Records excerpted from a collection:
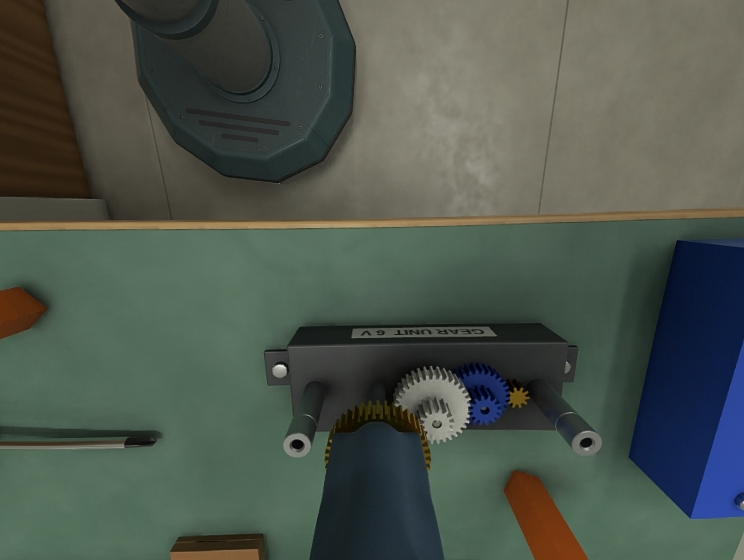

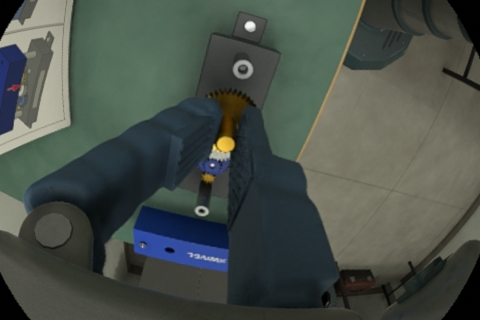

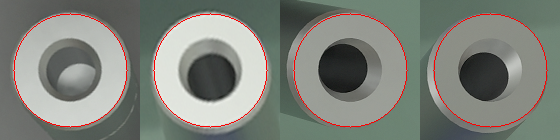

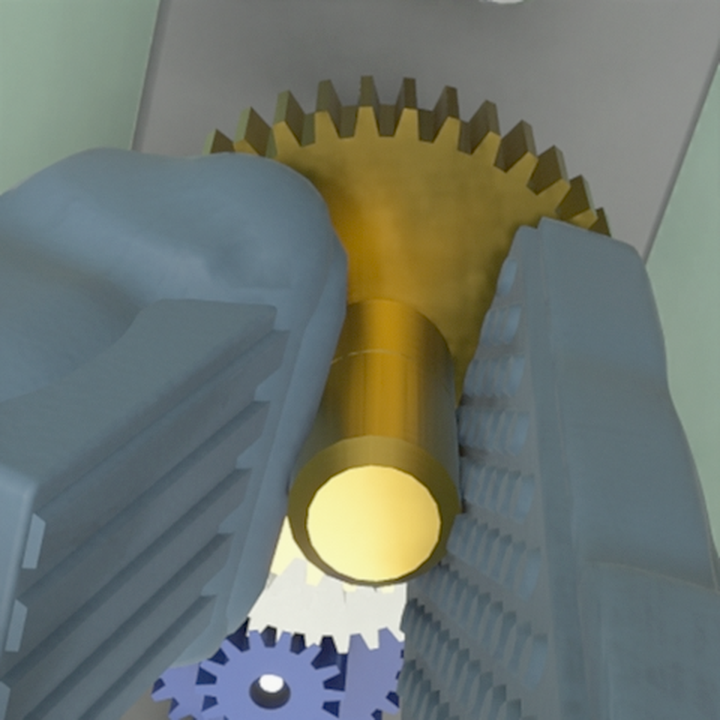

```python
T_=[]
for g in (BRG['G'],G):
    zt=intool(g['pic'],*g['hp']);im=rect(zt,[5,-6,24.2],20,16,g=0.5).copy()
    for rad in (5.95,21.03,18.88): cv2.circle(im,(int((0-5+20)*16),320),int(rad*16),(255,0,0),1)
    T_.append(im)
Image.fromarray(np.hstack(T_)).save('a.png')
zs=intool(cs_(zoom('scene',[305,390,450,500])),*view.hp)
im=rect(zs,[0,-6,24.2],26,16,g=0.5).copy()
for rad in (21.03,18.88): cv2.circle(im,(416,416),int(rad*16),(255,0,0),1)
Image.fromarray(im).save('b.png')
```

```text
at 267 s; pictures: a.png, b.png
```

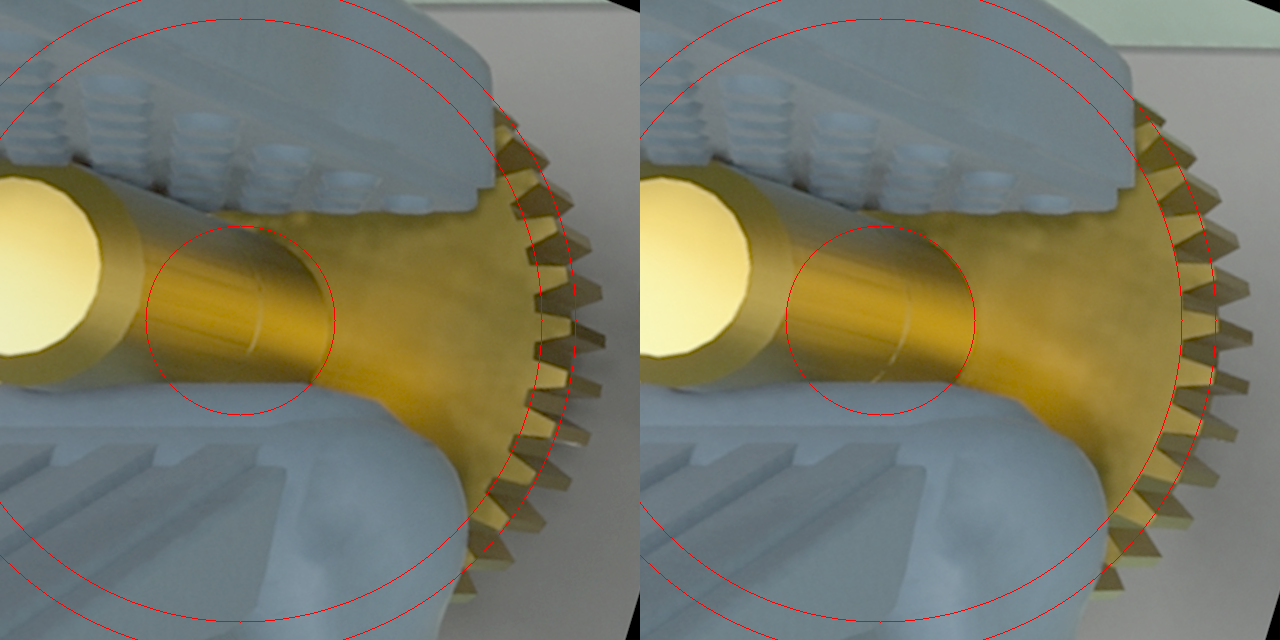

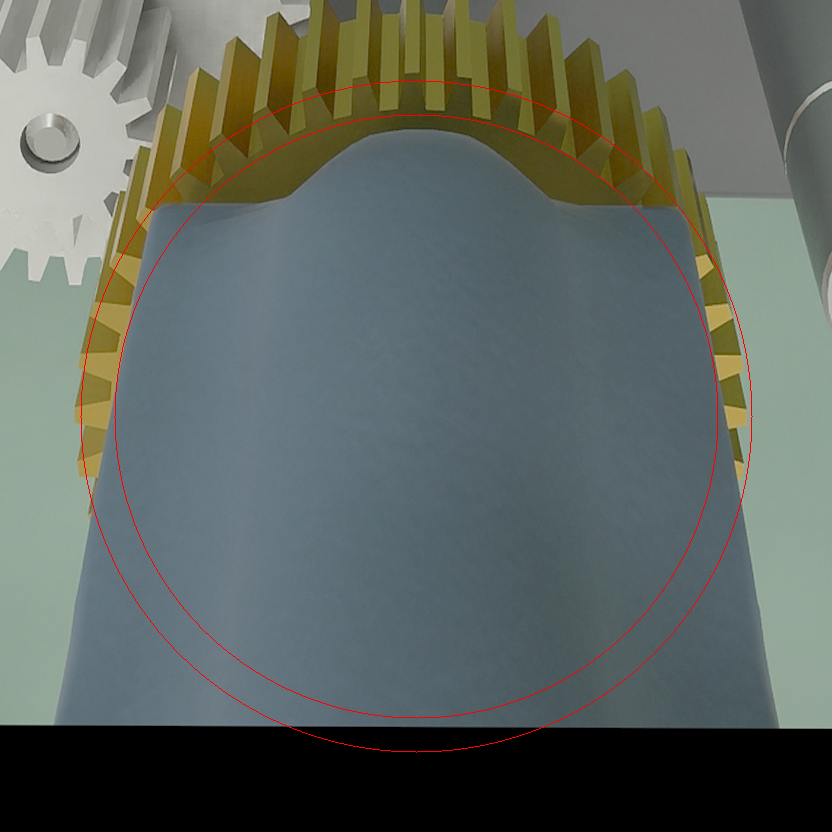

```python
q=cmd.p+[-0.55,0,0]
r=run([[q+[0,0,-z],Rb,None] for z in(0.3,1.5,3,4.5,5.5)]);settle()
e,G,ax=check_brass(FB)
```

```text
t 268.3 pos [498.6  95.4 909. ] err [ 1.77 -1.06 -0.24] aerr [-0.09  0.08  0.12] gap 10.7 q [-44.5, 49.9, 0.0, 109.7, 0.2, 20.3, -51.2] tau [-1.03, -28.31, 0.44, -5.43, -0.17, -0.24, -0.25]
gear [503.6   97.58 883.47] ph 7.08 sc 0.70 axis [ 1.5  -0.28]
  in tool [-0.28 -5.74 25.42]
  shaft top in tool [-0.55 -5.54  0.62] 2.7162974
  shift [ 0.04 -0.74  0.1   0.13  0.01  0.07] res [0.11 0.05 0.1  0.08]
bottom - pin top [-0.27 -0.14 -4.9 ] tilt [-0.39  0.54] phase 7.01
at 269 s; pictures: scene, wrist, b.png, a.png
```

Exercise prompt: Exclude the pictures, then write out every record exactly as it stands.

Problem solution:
```python
T_=[]
for g in (BRG['G'],G):
    zt=intool(g['pic'],*g['hp']);im=rect(zt,[5,-6,24.2],20,16,g=0.5).copy()
    for rad in (5.95,21.03,18.88): cv2.circle(im,(int((0-5+20)*16),320),int(rad*16),(255,0,0),1)
    T_.append(im)
Image.fromarray(np.hstack(T_)).save('a.png')
zs=intool(cs_(zoom('scene',[305,390,450,500])),*view.hp)
im=rect(zs,[0,-6,24.2],26,16,g=0.5).copy()
for rad in (21.03,18.88): cv2.circle(im,(416,416),int(rad*16),(255,0,0),1)
Image.fromarray(im).save('b.png')
```

```text
at 267 s; pictures: a.png, b.png
```



```python
q=cmd.p+[-0.55,0,0]
r=run([[q+[0,0,-z],Rb,None] for z in(0.3,1.5,3,4.5,5.5)]);settle()
e,G,ax=check_brass(FB)
```

```text
t 268.3 pos [498.6  95.4 909. ] err [ 1.77 -1.06 -0.24] aerr [-0.09  0.08  0.12] gap 10.7 q [-44.5, 49.9, 0.0, 109.7, 0.2, 20.3, -51.2] tau [-1.03, -28.31, 0.44, -5.43, -0.17, -0.24, -0.25]
gear [503.6   97.58 883.47] ph 7.08 sc 0.70 axis [ 1.5  -0.28]
  in tool [-0.28 -5.74 25.42]
  shaft top in tool [-0.55 -5.54  0.62] 2.7162974
  shift [ 0.04 -0.74  0.1   0.13  0.01  0.07] res [0.11 0.05 0.1  0.08]
bottom - pin top [-0.27 -0.14 -4.9 ] tilt [-0.39  0.54] phase 7.01
at 269 s; pictures: scene, wrist, b.png, a.png
```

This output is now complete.